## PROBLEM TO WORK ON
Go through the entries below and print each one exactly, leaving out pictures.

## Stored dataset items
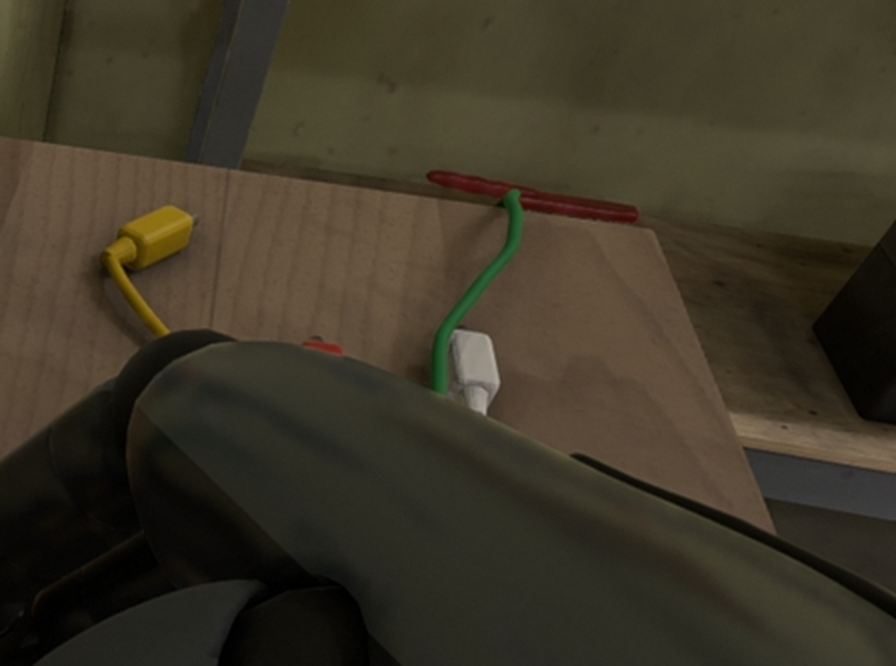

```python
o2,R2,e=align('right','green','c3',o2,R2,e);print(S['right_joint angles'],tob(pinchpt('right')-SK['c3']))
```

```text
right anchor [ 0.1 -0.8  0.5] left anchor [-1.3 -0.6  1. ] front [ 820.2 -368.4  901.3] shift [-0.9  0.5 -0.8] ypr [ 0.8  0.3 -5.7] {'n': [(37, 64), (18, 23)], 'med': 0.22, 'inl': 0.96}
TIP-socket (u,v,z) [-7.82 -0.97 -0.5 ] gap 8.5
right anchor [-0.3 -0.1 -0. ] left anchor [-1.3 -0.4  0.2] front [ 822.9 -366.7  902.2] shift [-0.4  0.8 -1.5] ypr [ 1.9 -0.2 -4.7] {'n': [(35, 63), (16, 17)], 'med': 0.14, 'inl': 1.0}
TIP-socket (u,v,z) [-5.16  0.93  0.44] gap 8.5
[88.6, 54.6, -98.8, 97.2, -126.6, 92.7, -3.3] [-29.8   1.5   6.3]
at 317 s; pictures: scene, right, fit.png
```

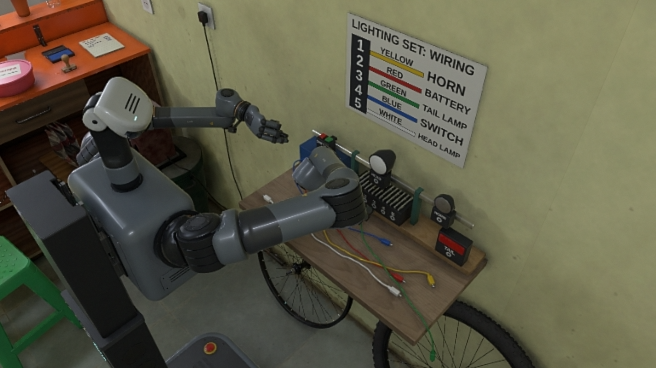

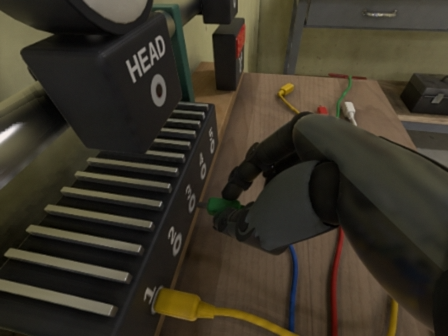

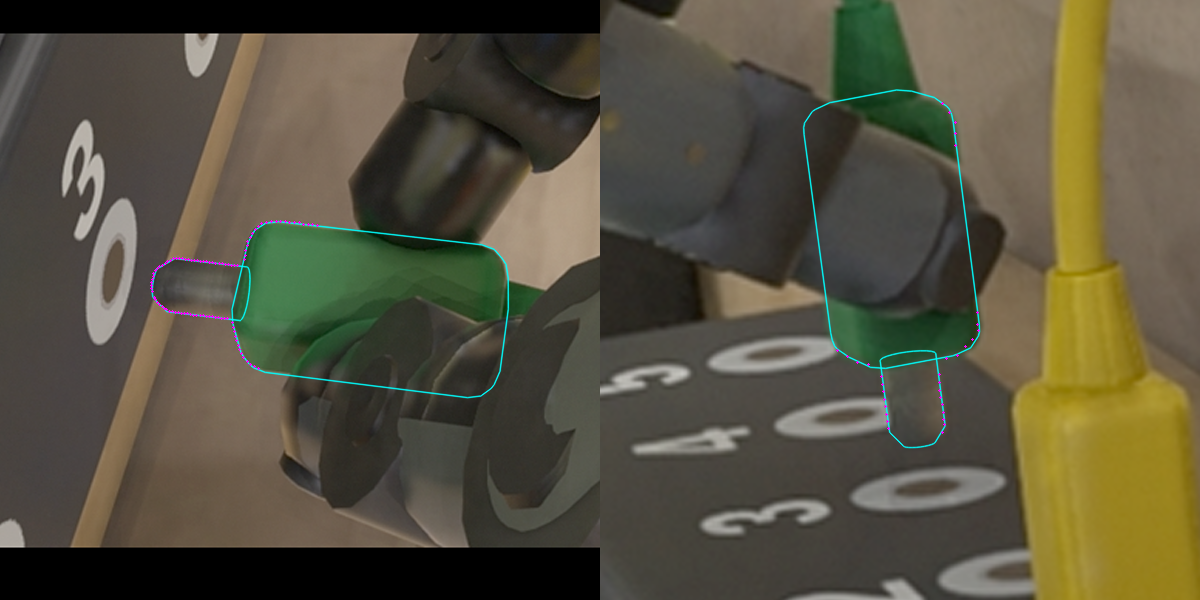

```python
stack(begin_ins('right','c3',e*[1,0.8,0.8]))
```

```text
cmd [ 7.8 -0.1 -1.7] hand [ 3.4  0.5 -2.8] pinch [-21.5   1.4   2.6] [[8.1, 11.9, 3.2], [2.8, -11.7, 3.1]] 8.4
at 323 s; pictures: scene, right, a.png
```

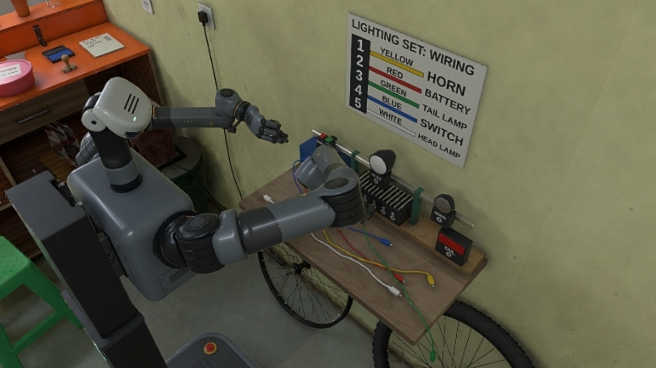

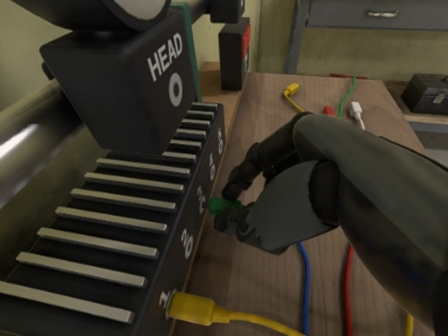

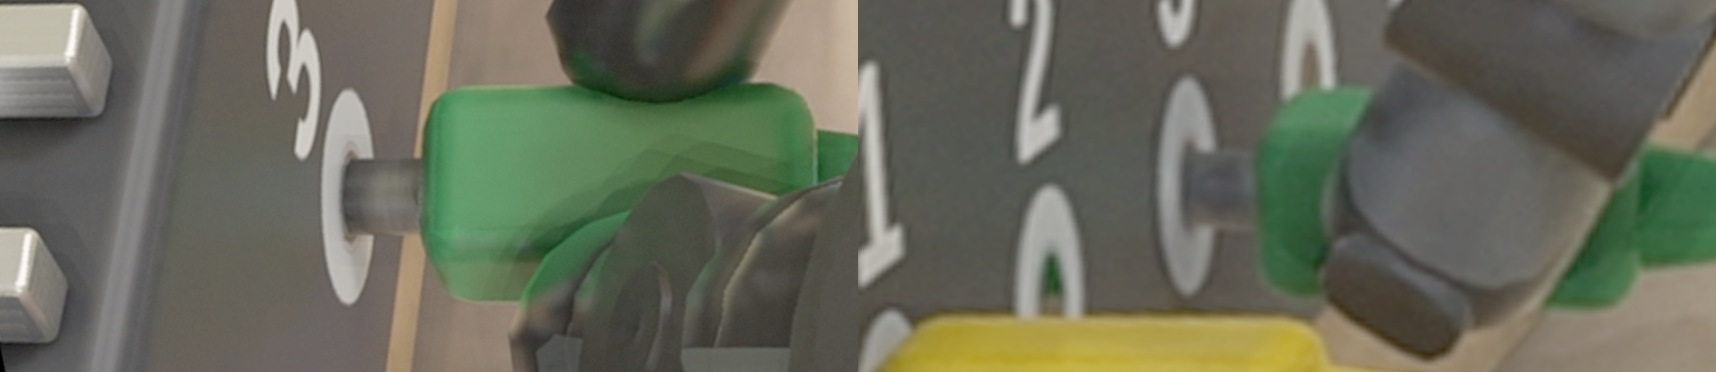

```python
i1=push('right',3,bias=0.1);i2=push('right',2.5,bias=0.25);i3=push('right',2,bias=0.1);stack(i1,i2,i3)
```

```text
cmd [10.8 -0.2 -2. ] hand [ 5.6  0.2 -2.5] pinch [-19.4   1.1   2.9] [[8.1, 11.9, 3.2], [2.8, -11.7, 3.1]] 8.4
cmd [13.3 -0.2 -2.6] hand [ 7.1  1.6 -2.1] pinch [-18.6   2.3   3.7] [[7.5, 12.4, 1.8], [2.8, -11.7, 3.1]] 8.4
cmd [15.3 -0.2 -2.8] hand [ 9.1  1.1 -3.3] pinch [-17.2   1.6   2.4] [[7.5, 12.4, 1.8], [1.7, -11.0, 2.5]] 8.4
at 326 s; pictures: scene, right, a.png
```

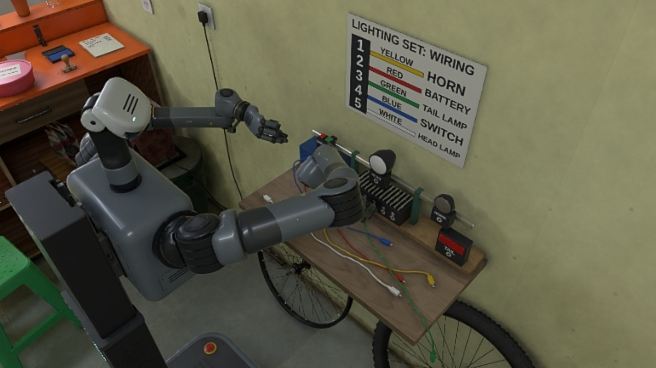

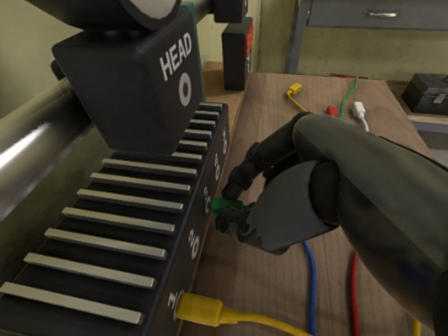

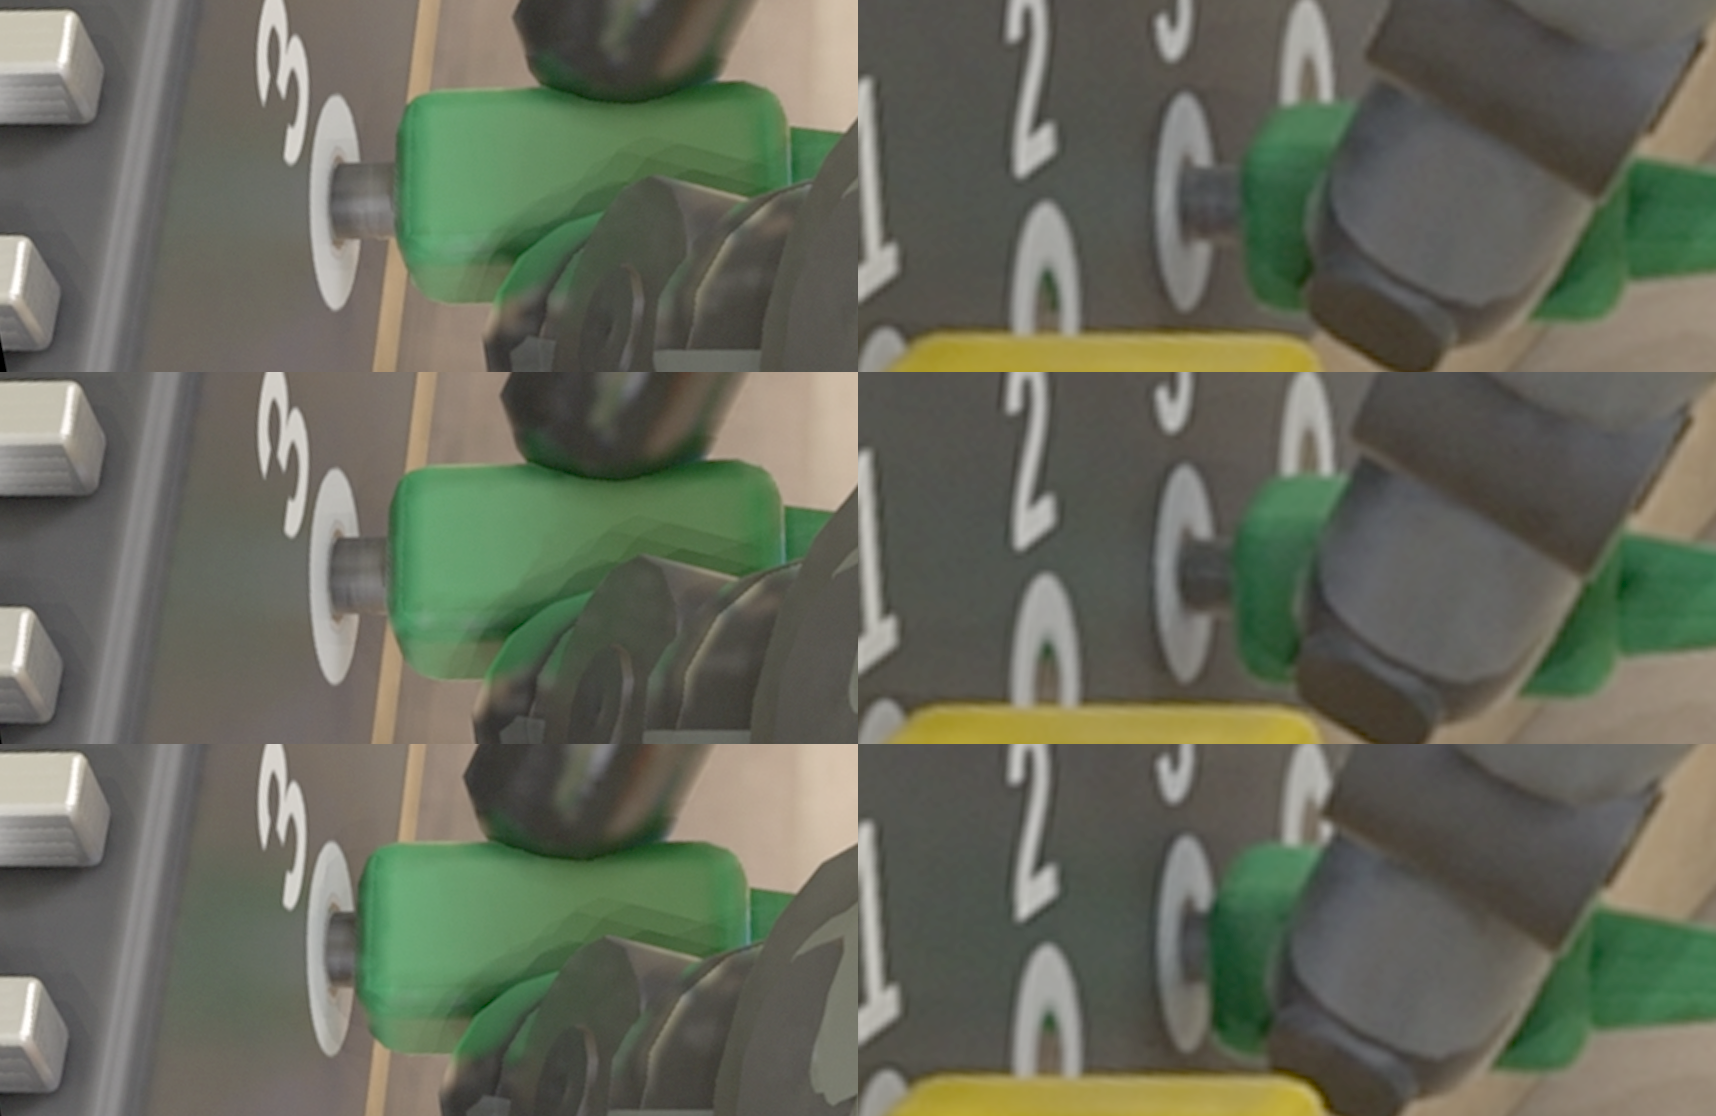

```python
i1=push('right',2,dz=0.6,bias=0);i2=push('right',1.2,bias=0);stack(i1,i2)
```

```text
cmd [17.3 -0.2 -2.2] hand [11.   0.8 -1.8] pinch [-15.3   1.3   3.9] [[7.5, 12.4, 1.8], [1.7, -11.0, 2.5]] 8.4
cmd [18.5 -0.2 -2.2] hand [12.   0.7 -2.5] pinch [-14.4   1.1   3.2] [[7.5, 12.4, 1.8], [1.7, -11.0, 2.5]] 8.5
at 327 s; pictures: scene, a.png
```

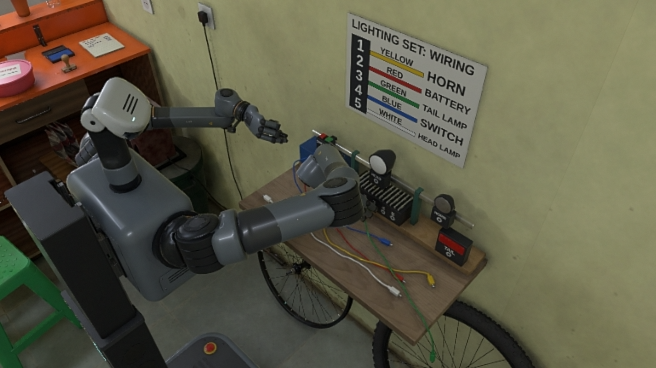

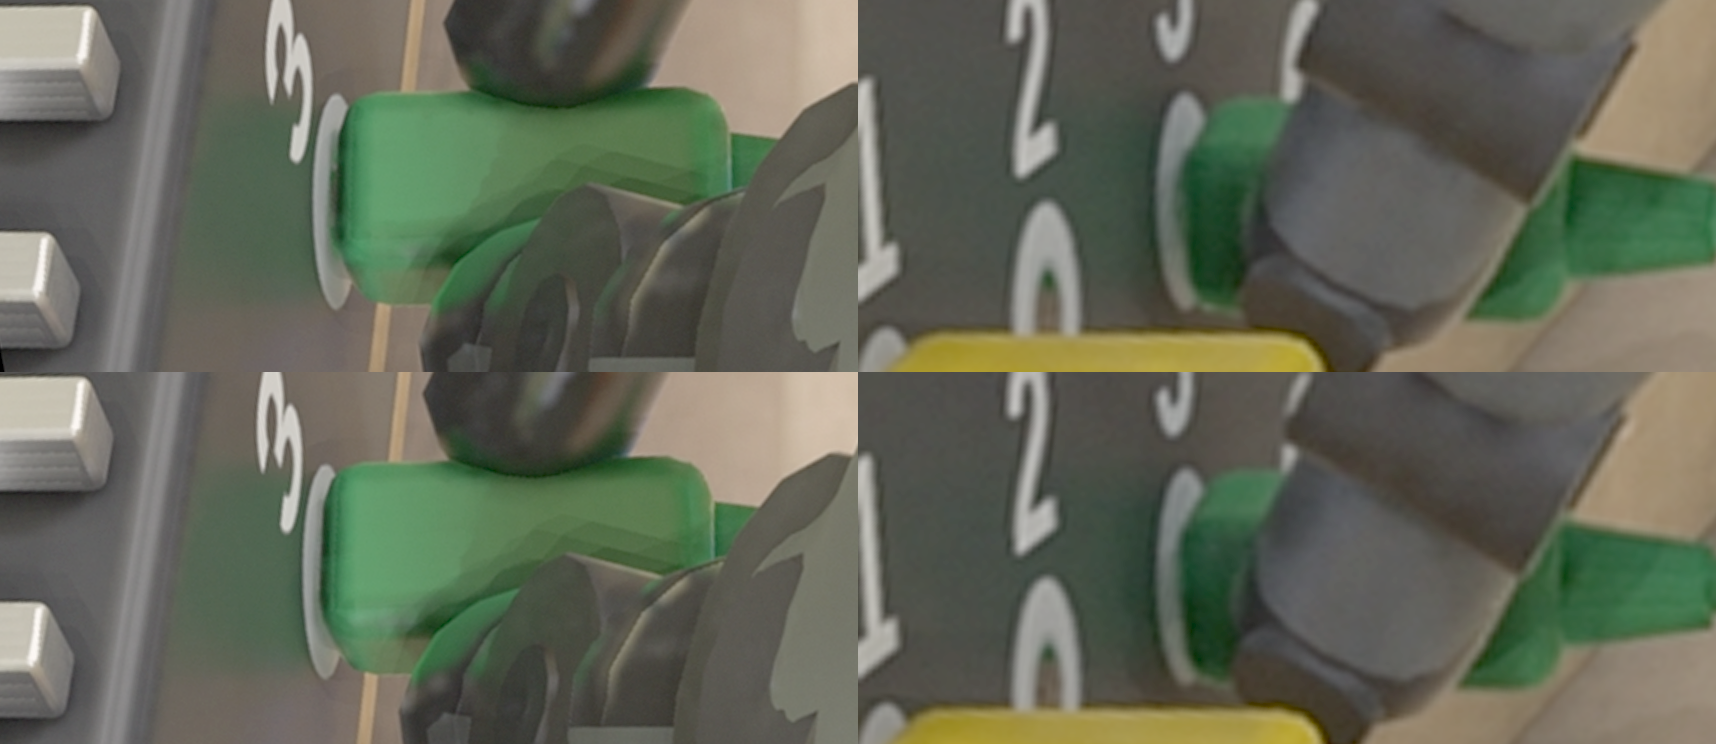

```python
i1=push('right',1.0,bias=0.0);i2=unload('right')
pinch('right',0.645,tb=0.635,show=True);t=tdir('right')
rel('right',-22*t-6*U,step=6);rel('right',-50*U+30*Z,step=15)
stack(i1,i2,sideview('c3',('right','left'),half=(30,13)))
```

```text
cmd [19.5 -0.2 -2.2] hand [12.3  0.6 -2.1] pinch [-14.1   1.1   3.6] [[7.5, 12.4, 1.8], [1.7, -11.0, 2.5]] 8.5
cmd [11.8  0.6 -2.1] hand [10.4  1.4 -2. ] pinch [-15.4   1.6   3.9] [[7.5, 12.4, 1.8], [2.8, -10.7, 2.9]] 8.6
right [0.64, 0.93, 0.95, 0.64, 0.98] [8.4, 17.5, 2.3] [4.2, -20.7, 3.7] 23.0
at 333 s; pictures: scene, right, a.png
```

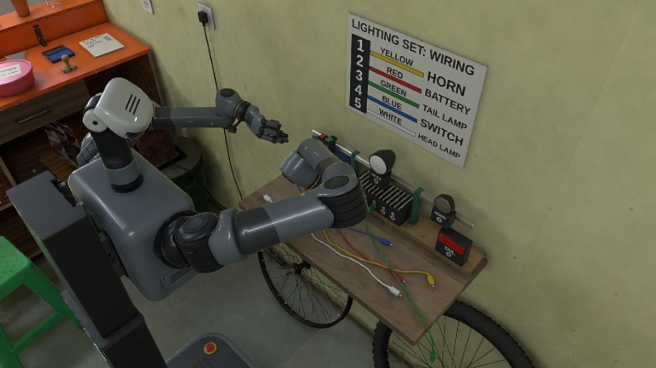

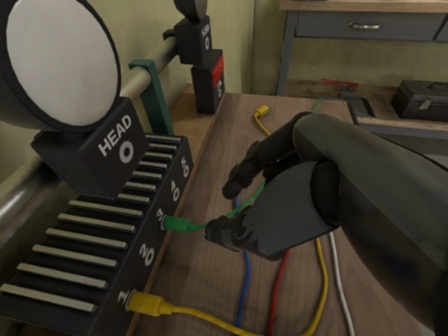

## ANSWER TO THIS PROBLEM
```python
o2,R2,e=align('right','green','c3',o2,R2,e);print(S['right_joint angles'],tob(pinchpt('right')-SK['c3']))
```

```text
right anchor [ 0.1 -0.8  0.5] left anchor [-1.3 -0.6  1. ] front [ 820.2 -368.4  901.3] shift [-0.9  0.5 -0.8] ypr [ 0.8  0.3 -5.7] {'n': [(37, 64), (18, 23)], 'med': 0.22, 'inl': 0.96}
TIP-socket (u,v,z) [-7.82 -0.97 -0.5 ] gap 8.5
right anchor [-0.3 -0.1 -0. ] left anchor [-1.3 -0.4  0.2] front [ 822.9 -366.7  902.2] shift [-0.4  0.8 -1.5] ypr [ 1.9 -0.2 -4.7] {'n': [(35, 63), (16, 17)], 'med': 0.14, 'inl': 1.0}
TIP-socket (u,v,z) [-5.16  0.93  0.44] gap 8.5
[88.6, 54.6, -98.8, 97.2, -126.6, 92.7, -3.3] [-29.8   1.5   6.3]
at 317 s; pictures: scene, right, fit.png
```




```python
stack(begin_ins('right','c3',e*[1,0.8,0.8]))
```

```text
cmd [ 7.8 -0.1 -1.7] hand [ 3.4  0.5 -2.8] pinch [-21.5   1.4   2.6] [[8.1, 11.9, 3.2], [2.8, -11.7, 3.1]] 8.4
at 323 s; pictures: scene, right, a.png
```




```python
i1=push('right',3,bias=0.1);i2=push('right',2.5,bias=0.25);i3=push('right',2,bias=0.1);stack(i1,i2,i3)
```

```text
cmd [10.8 -0.2 -2. ] hand [ 5.6  0.2 -2.5] pinch [-19.4   1.1   2.9] [[8.1, 11.9, 3.2], [2.8, -11.7, 3.1]] 8.4
cmd [13.3 -0.2 -2.6] hand [ 7.1  1.6 -2.1] pinch [-18.6   2.3   3.7] [[7.5, 12.4, 1.8], [2.8, -11.7, 3.1]] 8.4
cmd [15.3 -0.2 -2.8] hand [ 9.1  1.1 -3.3] pinch [-17.2   1.6   2.4] [[7.5, 12.4, 1.8], [1.7, -11.0, 2.5]] 8.4
at 326 s; pictures: scene, right, a.png
```




```python
i1=push('right',2,dz=0.6,bias=0);i2=push('right',1.2,bias=0);stack(i1,i2)
```

```text
cmd [17.3 -0.2 -2.2] hand [11.   0.8 -1.8] pinch [-15.3   1.3   3.9] [[7.5, 12.4, 1.8], [1.7, -11.0, 2.5]] 8.4
cmd [18.5 -0.2 -2.2] hand [12.   0.7 -2.5] pinch [-14.4   1.1   3.2] [[7.5, 12.4, 1.8], [1.7, -11.0, 2.5]] 8.5
at 327 s; pictures: scene, a.png
```



```python
i1=push('right',1.0,bias=0.0);i2=unload('right')
pinch('right',0.645,tb=0.635,show=True);t=tdir('right')
rel('right',-22*t-6*U,step=6);rel('right',-50*U+30*Z,step=15)
stack(i1,i2,sideview('c3',('right','left'),half=(30,13)))
```

```text
cmd [19.5 -0.2 -2.2] hand [12.3  0.6 -2.1] pinch [-14.1   1.1   3.6] [[7.5, 12.4, 1.8], [1.7, -11.0, 2.5]] 8.5
cmd [11.8  0.6 -2.1] hand [10.4  1.4 -2. ] pinch [-15.4   1.6   3.9] [[7.5, 12.4, 1.8], [2.8, -10.7, 2.9]] 8.6
right [0.64, 0.93, 0.95, 0.64, 0.98] [8.4, 17.5, 2.3] [4.2, -20.7, 3.7] 23.0
at 333 s; pictures: scene, right, a.png
```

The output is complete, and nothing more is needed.